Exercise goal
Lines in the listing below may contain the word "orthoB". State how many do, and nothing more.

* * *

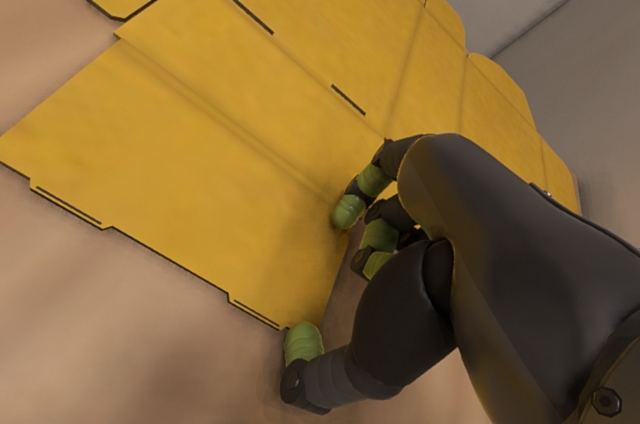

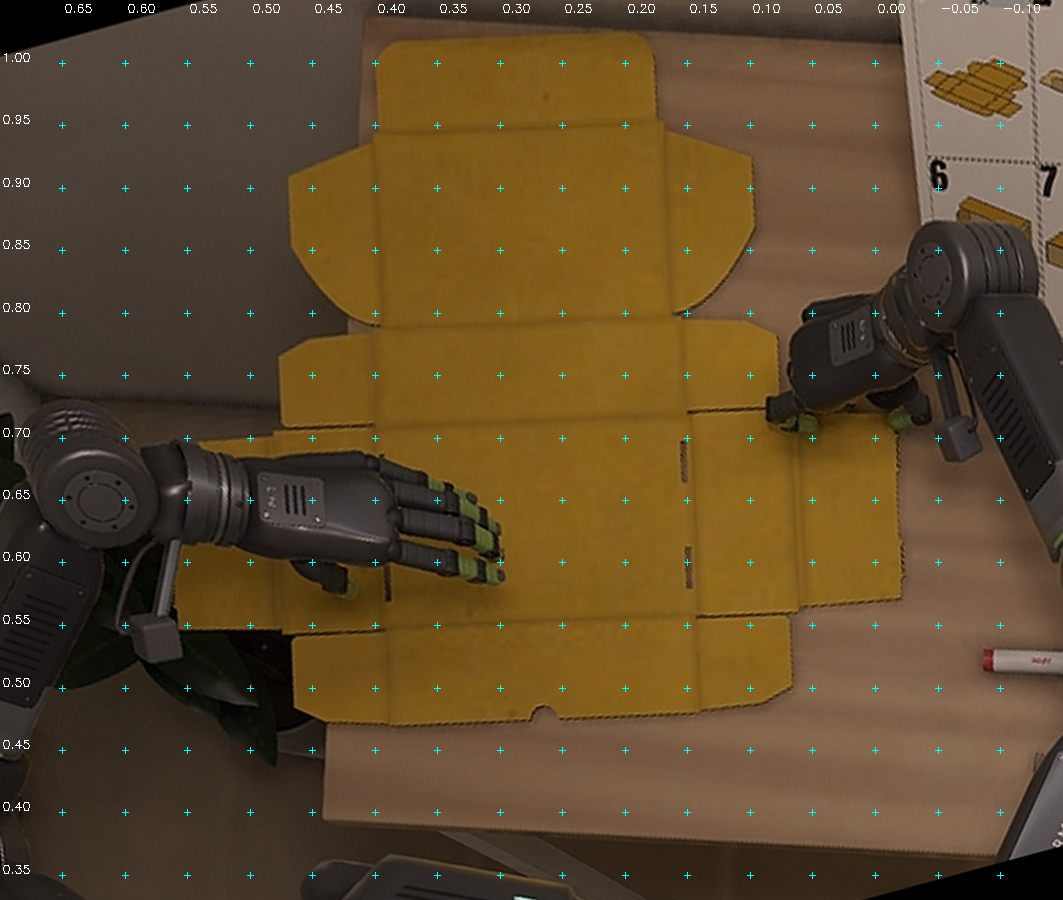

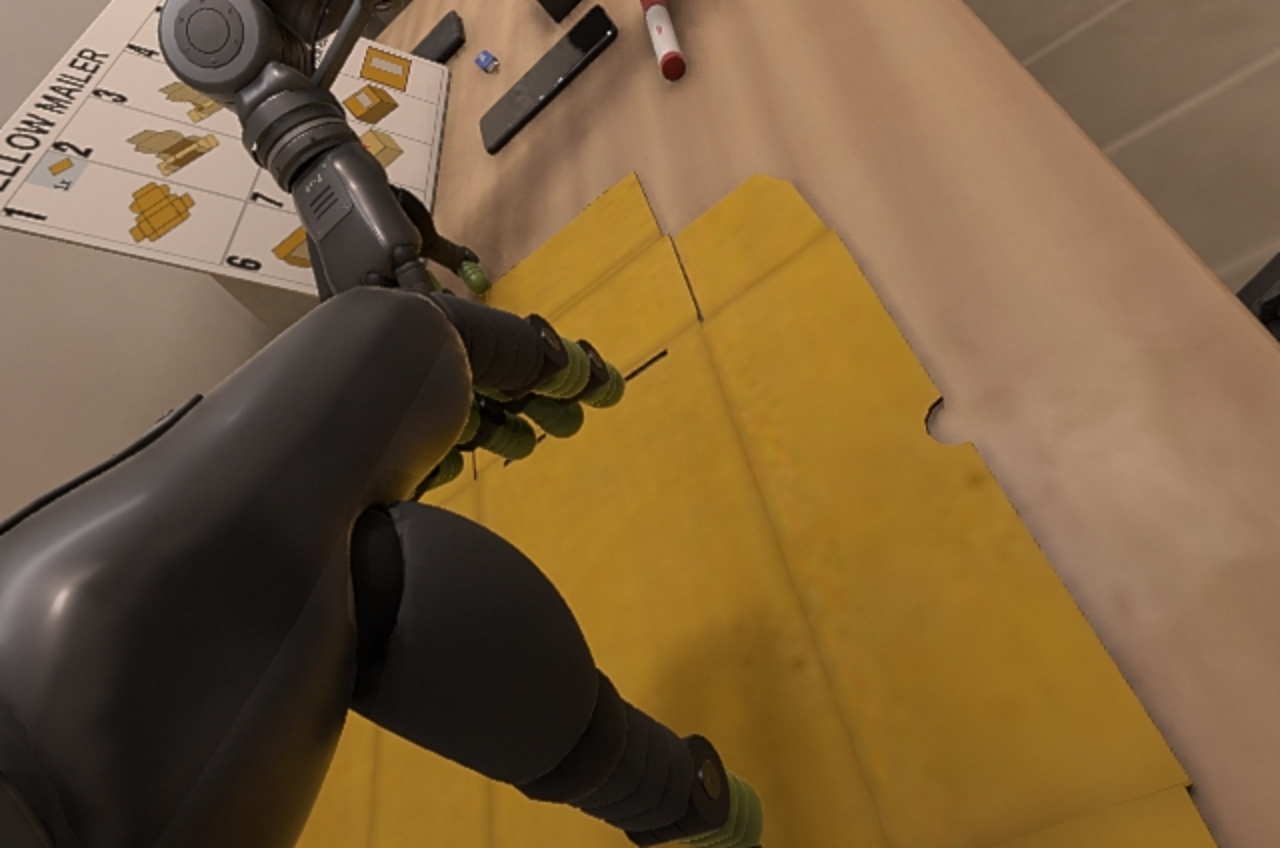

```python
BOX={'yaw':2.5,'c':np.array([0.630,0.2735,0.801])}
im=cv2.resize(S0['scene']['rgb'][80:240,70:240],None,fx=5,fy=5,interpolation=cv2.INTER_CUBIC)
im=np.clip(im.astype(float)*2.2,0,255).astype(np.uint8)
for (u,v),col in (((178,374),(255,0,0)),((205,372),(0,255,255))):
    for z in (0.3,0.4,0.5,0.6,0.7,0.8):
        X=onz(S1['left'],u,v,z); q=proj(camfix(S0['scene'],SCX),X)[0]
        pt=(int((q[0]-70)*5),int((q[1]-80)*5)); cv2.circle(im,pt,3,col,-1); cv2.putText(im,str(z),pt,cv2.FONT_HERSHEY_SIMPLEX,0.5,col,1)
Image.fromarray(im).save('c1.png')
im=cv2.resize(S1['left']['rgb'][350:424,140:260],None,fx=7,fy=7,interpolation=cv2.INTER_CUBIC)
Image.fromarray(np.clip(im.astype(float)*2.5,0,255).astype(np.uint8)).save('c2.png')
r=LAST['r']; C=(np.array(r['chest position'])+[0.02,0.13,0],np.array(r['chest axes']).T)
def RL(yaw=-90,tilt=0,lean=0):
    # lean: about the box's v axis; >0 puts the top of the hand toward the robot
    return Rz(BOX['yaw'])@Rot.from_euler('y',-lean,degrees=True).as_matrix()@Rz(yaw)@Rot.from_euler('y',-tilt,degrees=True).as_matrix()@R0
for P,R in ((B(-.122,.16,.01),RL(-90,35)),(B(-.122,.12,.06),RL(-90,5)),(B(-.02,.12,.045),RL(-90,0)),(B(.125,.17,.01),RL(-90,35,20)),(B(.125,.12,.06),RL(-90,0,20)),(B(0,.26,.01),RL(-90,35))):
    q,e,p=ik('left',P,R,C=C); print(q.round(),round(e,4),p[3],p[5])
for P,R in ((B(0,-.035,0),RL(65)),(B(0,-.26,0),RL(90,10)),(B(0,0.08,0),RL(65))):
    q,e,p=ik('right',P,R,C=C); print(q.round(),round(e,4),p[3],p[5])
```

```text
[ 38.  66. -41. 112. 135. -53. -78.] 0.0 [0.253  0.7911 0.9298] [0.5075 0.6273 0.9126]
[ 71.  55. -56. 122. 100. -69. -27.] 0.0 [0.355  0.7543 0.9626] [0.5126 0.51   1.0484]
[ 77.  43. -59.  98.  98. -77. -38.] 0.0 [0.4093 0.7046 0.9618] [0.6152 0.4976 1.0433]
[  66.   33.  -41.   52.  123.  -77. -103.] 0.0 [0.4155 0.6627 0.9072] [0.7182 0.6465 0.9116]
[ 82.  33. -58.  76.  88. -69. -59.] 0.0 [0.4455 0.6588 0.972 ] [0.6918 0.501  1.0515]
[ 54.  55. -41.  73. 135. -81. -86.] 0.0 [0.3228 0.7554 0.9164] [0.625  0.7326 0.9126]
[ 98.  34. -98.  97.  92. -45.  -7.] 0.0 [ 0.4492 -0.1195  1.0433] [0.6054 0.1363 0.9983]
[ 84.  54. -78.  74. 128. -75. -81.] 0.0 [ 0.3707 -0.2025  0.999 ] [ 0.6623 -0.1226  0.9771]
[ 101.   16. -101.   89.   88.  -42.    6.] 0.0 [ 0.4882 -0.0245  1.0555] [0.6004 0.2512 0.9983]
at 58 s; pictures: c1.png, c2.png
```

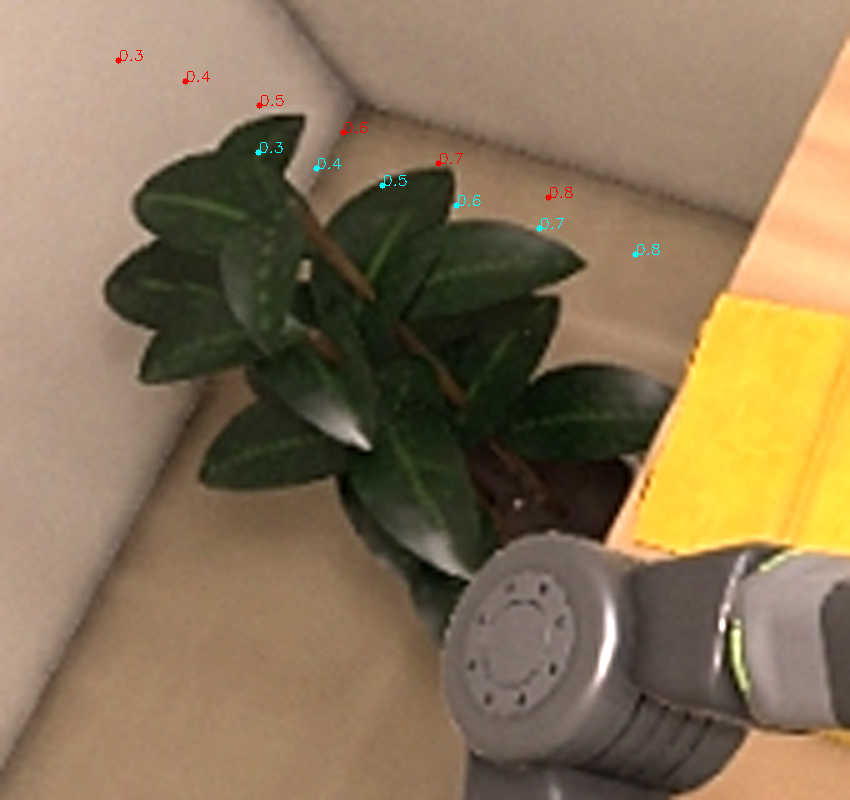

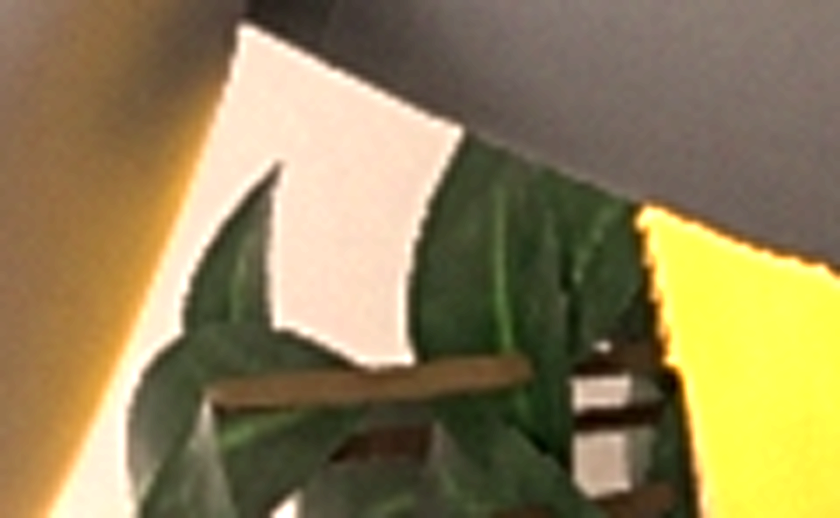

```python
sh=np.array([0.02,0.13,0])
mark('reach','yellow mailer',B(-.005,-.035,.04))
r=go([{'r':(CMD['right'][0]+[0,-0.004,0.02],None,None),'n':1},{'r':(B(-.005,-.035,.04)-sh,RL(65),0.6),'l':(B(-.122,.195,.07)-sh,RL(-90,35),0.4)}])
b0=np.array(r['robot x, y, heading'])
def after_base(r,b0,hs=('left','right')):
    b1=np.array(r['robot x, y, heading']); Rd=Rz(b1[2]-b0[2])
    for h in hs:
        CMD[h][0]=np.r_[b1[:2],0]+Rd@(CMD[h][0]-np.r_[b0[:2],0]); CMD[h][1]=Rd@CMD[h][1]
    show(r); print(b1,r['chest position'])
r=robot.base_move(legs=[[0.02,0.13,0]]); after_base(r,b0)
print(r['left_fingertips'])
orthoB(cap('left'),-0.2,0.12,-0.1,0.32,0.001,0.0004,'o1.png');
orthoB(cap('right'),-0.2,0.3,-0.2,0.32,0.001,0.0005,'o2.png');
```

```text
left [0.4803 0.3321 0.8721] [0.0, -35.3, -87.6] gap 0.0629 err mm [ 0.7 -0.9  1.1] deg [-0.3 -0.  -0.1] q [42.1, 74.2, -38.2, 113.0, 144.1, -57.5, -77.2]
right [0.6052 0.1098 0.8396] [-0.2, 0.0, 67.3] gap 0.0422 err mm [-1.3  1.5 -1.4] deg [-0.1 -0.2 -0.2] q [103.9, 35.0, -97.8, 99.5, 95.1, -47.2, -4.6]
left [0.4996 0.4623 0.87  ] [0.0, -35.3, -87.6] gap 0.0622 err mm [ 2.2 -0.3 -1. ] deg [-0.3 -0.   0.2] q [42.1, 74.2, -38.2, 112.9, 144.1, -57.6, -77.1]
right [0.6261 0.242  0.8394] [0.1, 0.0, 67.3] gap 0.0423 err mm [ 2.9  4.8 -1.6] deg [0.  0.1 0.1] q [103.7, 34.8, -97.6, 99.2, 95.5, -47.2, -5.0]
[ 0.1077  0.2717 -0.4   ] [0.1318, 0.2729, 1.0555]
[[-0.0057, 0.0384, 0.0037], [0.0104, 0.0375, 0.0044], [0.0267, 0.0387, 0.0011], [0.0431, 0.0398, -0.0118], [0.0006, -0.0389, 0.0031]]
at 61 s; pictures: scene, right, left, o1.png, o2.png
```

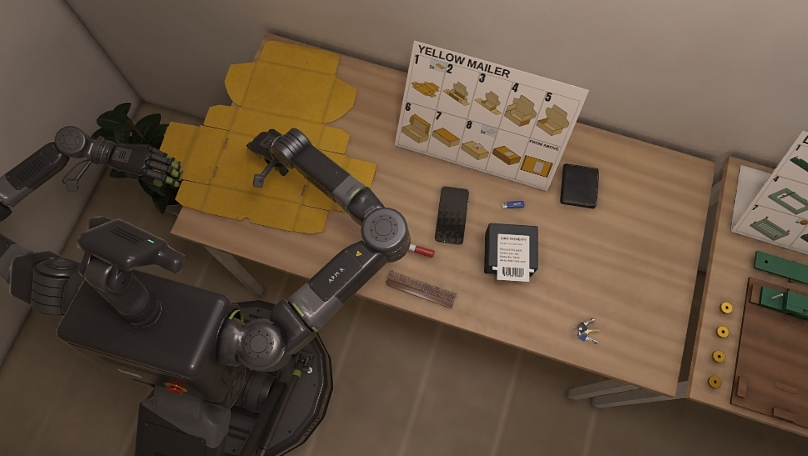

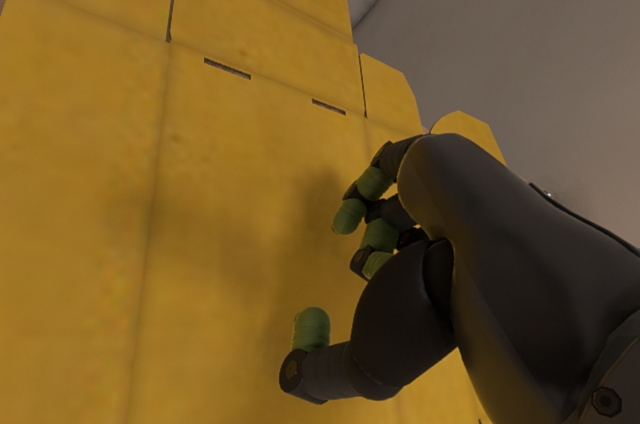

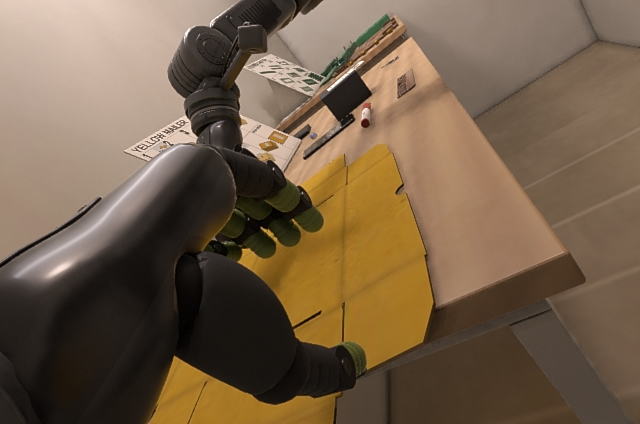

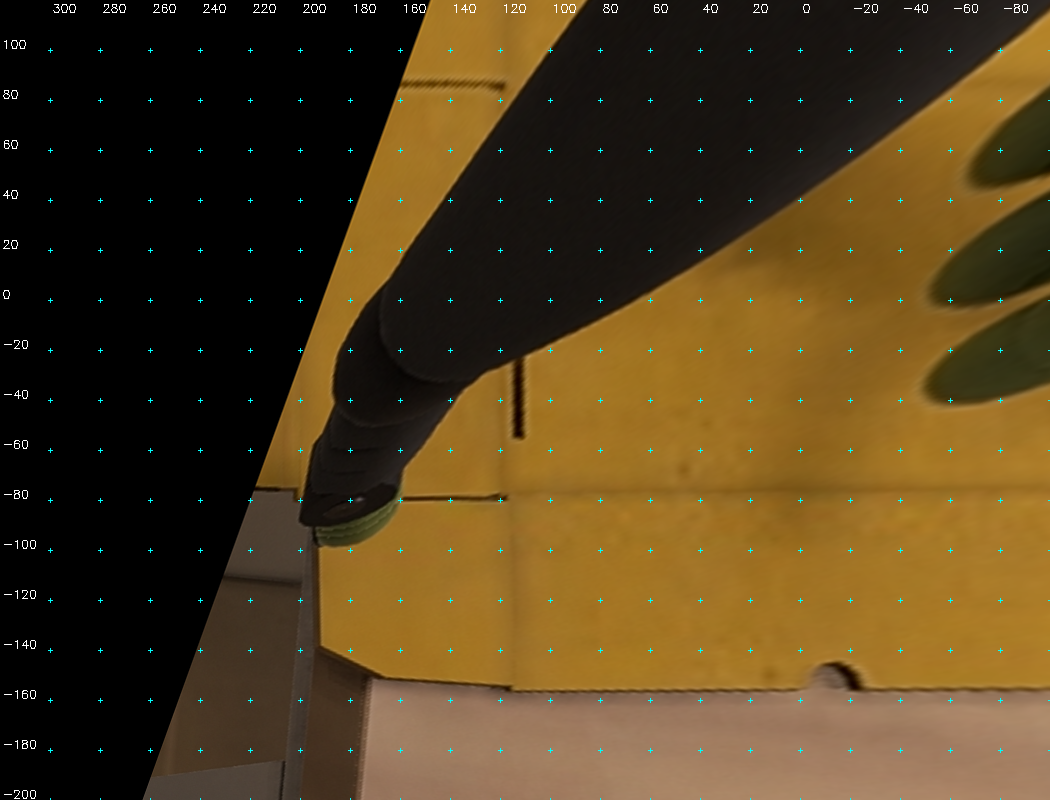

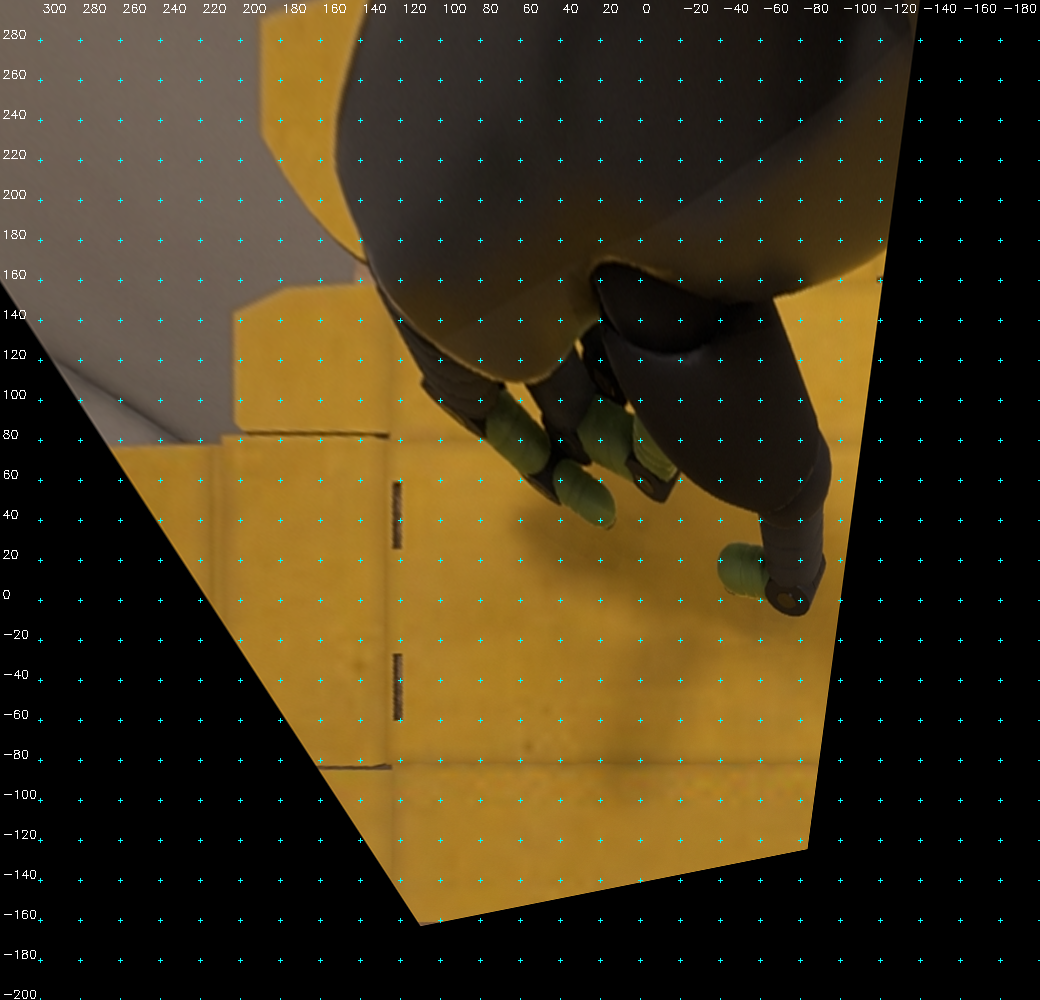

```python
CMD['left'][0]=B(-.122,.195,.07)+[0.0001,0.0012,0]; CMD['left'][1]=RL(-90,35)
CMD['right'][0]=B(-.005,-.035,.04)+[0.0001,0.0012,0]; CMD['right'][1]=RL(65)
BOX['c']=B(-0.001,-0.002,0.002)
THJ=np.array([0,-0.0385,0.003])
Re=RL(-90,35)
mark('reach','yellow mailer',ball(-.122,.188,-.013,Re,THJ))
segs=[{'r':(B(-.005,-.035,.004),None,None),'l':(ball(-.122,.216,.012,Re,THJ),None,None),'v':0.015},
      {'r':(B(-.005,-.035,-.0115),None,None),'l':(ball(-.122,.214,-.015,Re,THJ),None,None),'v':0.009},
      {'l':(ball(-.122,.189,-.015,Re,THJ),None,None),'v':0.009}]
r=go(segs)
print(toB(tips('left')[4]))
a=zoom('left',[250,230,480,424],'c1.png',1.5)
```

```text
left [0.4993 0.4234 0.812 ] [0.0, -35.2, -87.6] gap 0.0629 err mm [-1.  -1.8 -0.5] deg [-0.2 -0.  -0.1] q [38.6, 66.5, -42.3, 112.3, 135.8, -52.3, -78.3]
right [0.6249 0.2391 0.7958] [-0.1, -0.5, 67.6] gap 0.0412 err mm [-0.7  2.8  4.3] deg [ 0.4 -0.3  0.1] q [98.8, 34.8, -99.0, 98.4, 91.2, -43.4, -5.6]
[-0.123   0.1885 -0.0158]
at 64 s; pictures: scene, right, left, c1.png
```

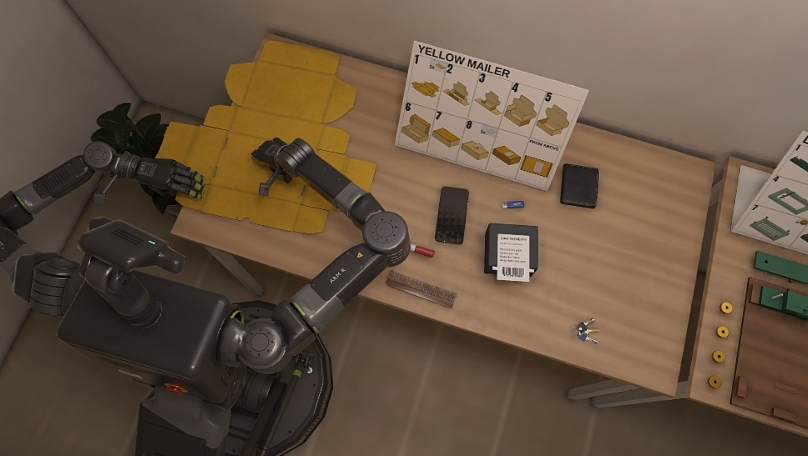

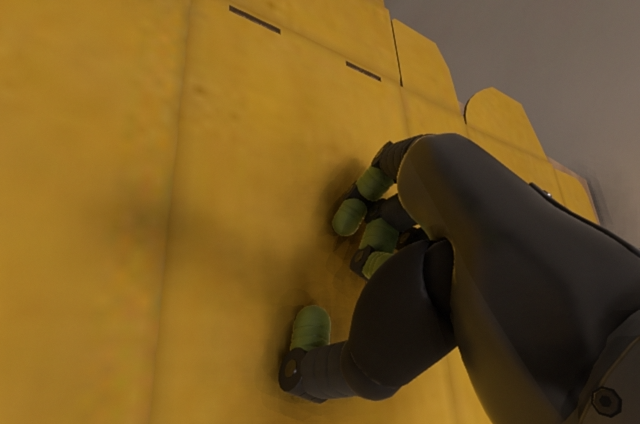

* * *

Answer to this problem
2